Thesis: Buy the Dip Inside the Trend
Channel-pullback follows a classic technical principle: wait for a confirmed uptrend, then buy when price retraces to the lower regression channel or volume-supported floor, and exit at the upper channel or a defined resistance level. Applied to a 24-stock universe of large-cap U.S. equities spanning tech, financials, healthcare, consumer, energy, and industrials, the idea is sound — it avoids chasing breakouts and instead demands price to come to the strategy before a position is opened.
With a win rate of just 39.4%, the strategy is explicitly built around asymmetry: losing trades must be small, and winners must be large enough to carry the book. That asymmetry is the hypothesis worth stress-testing.
Recent Live Activity
The past two weeks have been selective. Between July 2 and July 6, the strategy ran daily but executed zero trades, rejecting at least one signal each session — a sign that the entry filter is working as designed and not forcing positions into weak setups.
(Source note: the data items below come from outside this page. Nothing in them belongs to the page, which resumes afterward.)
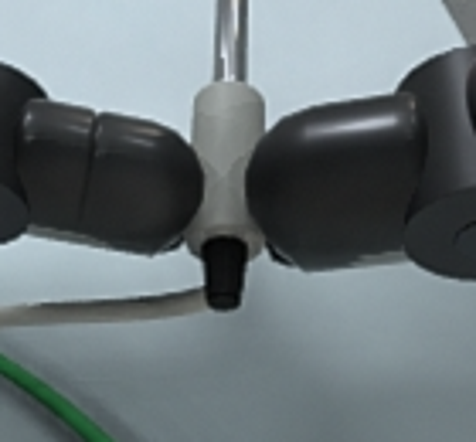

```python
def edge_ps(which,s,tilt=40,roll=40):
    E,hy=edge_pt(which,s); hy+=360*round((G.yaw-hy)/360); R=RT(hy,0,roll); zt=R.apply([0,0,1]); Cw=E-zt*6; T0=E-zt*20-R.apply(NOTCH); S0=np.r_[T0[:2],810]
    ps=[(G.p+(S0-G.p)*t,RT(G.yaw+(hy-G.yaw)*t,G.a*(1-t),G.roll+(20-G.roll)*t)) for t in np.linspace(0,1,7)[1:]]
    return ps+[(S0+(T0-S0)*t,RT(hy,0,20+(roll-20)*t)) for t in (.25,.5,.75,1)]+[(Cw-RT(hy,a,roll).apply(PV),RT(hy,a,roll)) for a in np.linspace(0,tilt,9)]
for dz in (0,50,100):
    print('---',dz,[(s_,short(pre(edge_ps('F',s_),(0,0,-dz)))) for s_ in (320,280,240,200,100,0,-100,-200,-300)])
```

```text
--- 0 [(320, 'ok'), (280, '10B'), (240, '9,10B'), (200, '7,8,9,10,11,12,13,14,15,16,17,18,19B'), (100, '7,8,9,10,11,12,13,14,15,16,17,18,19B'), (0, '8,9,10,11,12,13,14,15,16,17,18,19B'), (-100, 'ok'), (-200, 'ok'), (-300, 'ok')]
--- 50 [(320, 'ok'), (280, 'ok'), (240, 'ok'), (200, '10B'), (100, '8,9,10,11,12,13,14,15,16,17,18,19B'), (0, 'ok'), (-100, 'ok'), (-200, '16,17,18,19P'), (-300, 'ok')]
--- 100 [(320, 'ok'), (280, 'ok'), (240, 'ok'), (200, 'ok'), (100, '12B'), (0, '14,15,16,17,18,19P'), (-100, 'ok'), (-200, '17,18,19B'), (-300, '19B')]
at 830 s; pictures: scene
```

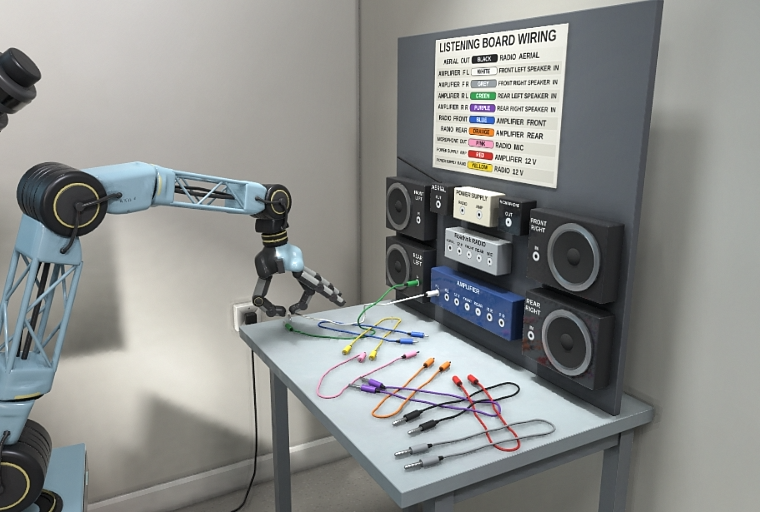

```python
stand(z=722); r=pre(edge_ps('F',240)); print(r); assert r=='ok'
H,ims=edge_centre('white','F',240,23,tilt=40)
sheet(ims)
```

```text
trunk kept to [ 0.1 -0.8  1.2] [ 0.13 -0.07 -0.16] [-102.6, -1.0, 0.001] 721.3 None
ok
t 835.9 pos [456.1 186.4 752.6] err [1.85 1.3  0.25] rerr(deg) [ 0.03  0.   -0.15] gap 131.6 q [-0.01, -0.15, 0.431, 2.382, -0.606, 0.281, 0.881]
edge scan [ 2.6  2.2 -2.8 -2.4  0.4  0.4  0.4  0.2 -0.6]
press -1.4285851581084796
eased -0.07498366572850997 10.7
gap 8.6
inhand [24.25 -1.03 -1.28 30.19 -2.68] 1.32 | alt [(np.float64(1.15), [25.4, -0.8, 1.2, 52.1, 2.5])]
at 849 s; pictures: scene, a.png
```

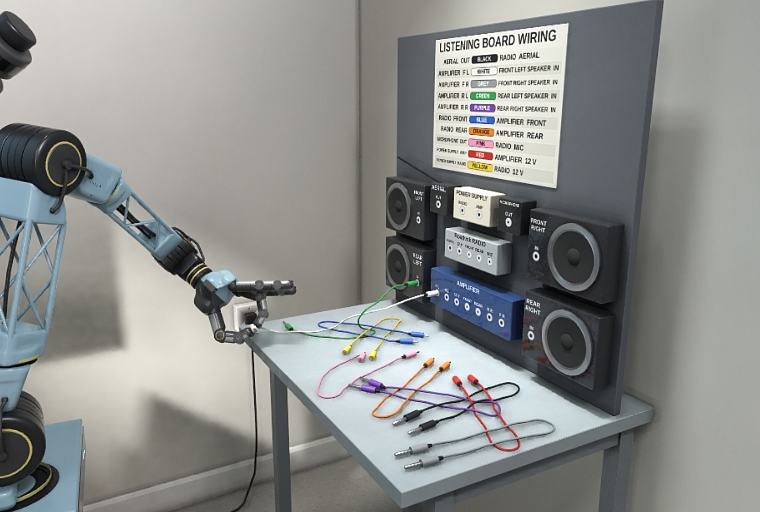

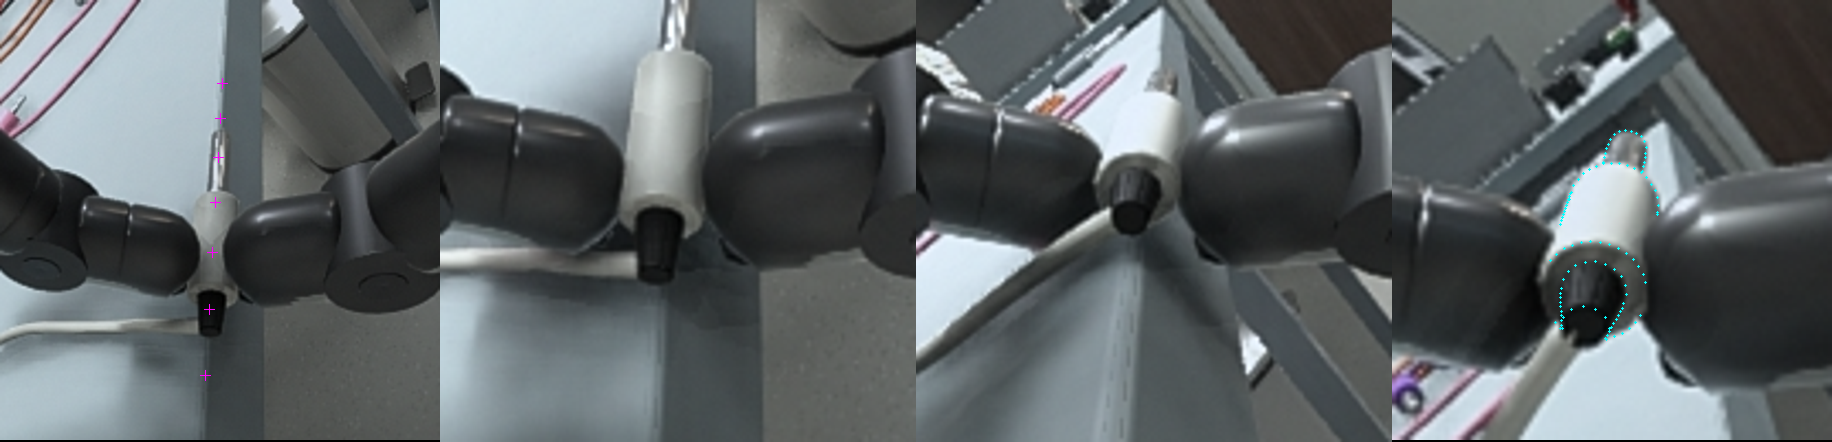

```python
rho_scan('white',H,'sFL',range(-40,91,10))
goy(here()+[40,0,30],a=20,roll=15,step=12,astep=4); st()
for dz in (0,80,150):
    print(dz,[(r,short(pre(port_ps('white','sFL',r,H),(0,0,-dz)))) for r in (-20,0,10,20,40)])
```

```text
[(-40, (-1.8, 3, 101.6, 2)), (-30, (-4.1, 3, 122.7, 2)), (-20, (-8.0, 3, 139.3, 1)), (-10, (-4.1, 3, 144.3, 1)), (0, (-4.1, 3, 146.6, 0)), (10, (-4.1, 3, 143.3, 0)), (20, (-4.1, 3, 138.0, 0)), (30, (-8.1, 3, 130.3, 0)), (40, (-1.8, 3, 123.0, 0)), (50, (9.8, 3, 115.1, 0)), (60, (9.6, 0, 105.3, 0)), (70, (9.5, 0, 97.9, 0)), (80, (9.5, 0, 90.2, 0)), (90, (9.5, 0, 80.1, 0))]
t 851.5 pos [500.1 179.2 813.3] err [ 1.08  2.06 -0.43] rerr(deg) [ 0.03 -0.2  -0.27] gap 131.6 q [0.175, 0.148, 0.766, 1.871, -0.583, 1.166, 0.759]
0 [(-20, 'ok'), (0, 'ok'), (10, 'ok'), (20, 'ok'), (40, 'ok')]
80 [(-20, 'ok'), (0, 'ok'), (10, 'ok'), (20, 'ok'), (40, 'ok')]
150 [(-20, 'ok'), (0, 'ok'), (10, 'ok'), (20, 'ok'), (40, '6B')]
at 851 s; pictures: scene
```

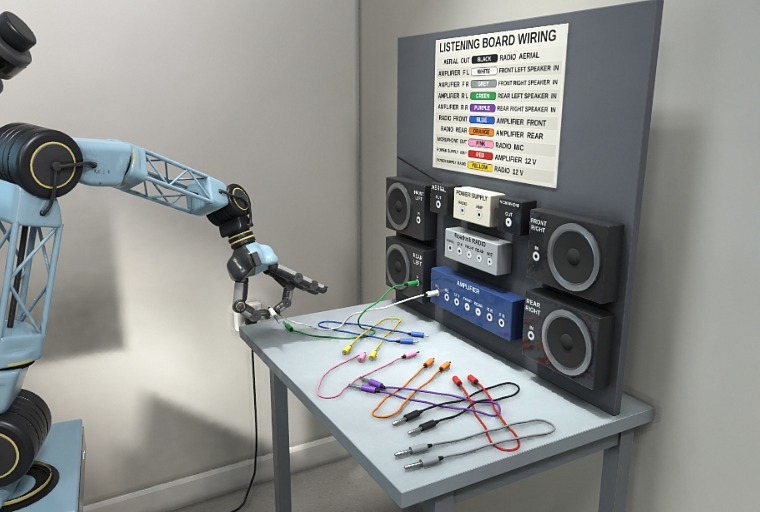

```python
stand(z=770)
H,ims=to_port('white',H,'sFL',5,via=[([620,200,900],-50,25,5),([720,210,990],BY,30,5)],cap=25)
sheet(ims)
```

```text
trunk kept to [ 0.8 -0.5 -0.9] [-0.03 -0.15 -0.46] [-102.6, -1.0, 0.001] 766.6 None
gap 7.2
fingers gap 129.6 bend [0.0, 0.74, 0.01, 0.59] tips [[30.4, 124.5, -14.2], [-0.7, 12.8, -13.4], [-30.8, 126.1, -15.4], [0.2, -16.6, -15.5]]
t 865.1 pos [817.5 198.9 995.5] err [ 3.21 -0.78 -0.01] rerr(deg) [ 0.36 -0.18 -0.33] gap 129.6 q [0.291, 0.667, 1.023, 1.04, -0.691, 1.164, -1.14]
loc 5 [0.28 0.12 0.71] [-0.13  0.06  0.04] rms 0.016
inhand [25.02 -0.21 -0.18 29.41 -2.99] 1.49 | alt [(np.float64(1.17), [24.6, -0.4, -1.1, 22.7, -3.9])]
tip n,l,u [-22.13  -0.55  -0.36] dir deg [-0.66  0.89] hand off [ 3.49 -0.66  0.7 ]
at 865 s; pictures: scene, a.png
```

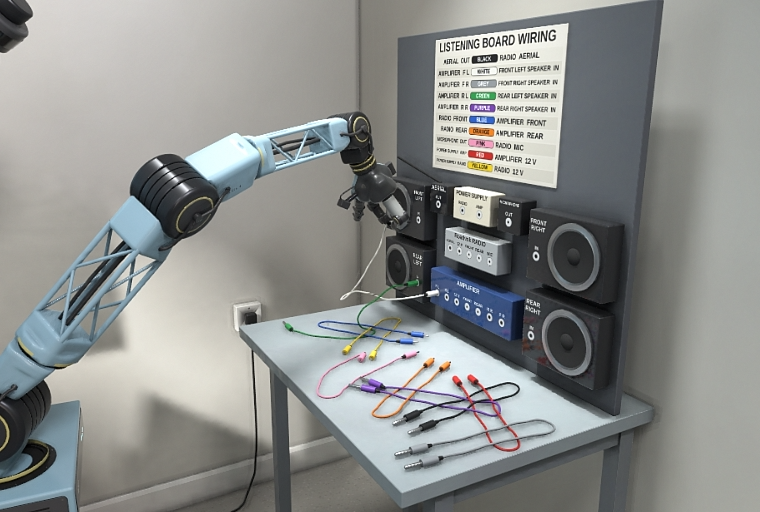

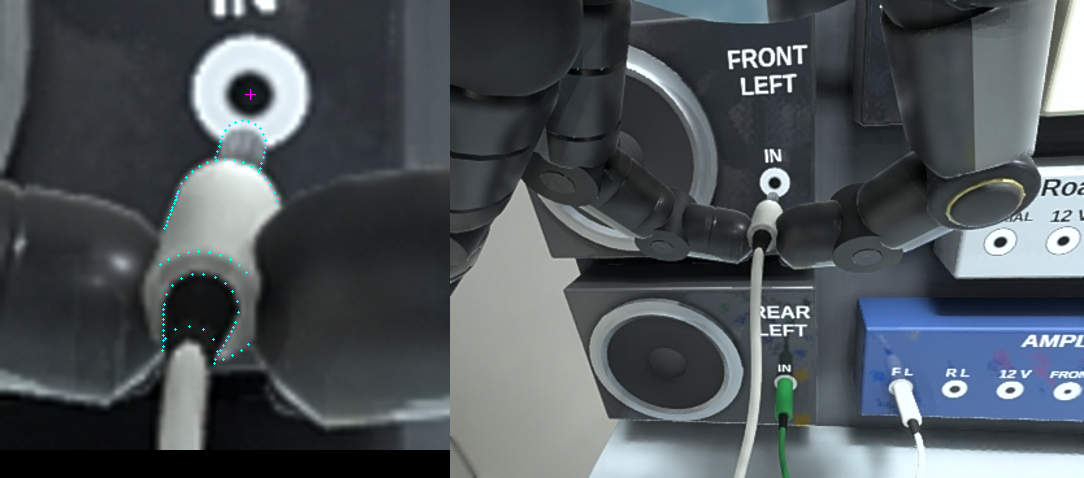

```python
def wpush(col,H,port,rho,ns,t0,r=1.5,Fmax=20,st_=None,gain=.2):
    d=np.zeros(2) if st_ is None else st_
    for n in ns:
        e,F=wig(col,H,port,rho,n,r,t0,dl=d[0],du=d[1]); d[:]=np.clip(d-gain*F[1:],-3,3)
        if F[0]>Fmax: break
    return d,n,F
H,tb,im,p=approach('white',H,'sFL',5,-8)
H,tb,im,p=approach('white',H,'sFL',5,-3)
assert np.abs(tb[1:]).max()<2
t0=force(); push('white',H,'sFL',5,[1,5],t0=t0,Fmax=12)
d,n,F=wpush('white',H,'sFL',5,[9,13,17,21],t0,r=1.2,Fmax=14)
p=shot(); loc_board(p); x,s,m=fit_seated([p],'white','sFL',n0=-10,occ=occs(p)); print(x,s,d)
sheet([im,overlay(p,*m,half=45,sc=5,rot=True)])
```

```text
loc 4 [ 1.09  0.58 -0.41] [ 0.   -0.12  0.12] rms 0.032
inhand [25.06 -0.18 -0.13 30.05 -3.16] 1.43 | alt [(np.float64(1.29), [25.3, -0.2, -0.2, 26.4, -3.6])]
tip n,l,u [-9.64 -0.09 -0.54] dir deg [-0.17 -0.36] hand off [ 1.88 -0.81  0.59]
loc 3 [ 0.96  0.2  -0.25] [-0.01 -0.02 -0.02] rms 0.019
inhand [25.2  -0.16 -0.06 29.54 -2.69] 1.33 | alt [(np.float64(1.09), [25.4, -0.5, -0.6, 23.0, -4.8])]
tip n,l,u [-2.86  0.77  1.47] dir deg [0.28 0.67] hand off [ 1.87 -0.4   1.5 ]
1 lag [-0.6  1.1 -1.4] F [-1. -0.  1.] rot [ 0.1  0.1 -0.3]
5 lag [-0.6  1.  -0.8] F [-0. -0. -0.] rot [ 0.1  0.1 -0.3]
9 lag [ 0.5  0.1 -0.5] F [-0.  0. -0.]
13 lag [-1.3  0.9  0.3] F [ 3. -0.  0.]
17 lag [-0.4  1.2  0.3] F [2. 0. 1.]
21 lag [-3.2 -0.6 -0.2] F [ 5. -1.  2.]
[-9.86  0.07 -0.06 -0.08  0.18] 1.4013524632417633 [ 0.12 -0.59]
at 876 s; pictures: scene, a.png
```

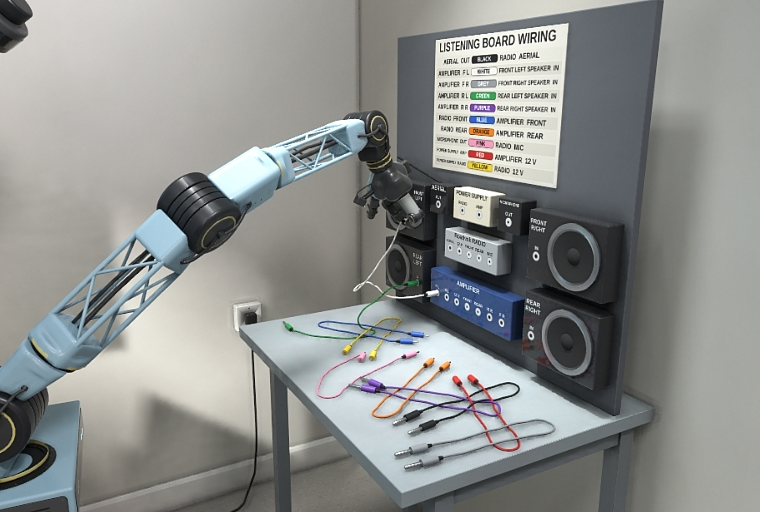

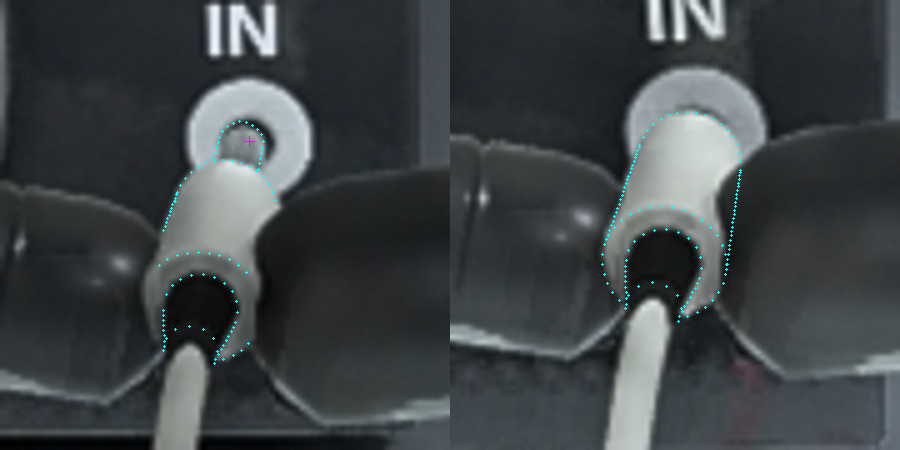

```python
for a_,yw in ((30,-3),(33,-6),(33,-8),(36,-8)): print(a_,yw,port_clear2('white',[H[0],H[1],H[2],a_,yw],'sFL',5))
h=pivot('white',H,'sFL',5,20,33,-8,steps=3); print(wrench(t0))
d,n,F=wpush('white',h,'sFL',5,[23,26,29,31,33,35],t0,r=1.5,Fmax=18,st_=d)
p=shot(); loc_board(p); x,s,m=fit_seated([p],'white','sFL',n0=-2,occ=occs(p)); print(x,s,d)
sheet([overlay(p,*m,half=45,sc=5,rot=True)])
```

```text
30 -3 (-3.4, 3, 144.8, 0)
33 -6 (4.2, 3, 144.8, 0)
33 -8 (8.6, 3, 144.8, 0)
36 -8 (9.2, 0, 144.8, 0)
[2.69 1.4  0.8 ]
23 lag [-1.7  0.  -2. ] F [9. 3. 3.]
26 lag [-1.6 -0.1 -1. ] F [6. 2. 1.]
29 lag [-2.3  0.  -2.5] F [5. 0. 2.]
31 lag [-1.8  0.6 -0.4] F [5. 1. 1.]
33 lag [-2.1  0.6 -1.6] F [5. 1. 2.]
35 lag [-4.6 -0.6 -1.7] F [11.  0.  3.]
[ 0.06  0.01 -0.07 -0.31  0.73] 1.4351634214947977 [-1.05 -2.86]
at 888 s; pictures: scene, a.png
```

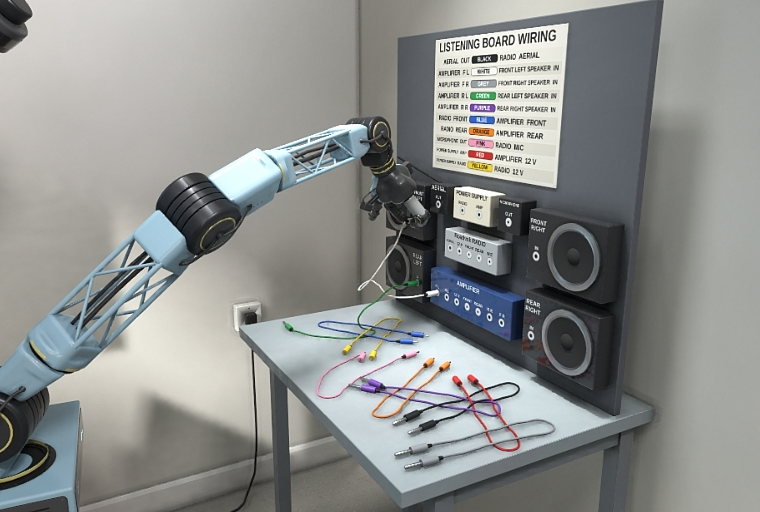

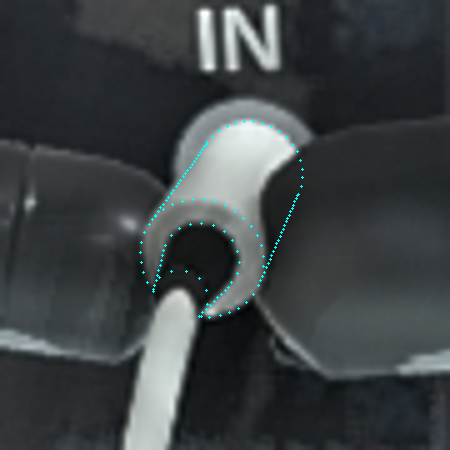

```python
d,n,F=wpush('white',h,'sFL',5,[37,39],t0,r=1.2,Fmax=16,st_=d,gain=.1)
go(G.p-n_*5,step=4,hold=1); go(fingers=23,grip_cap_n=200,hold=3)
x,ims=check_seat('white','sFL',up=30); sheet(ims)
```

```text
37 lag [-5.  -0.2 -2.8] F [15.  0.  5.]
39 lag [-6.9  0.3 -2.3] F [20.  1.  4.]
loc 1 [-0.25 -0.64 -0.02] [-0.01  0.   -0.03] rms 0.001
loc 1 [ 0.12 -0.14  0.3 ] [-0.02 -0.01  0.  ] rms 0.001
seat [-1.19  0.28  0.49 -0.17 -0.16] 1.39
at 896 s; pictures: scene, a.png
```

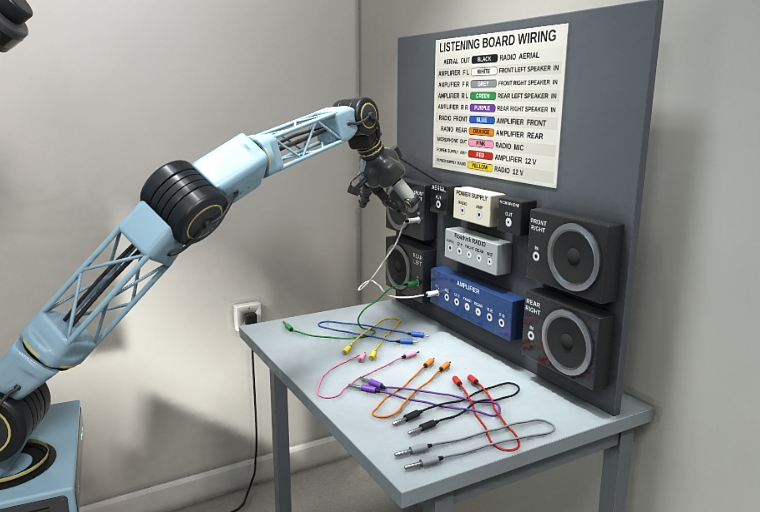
July 1 broke the quiet with two executions: a buy of 19 shares of DIS at $96.32 and a sale of 7 WMT shares at $108.53. July 8 was active again — 7 AAPL shares were sold at $314.01 (having been purchased on June 25 at $279.39, a roughly 12% gain in under two weeks) and 6 WMT shares were re-entered at $112.99. The AAPL trade is a clean illustration of the thesis working: a pullback entry followed by a channel-top exit. The WMT re-entry at a higher price than the July 1 exit is worth monitoring to confirm the signal was driven by a fresh channel reading rather than noise.
Total paper portfolio value stands at $10,333 as of July 8, with $2,262 in undeployed cash.
Backtest Performance
Over 451 days and 137 trades, the strategy returned 7.62% in total (CAGR ~4.19%), with a Sharpe ratio of 0.40 and a maximum drawdown of 14.83%. Turnover is high at 2,311% annualized — roughly five full portfolio rotations per year — which makes fee sensitivity a real concern in live deployment beyond the flat $1-per-trade model used in backtesting.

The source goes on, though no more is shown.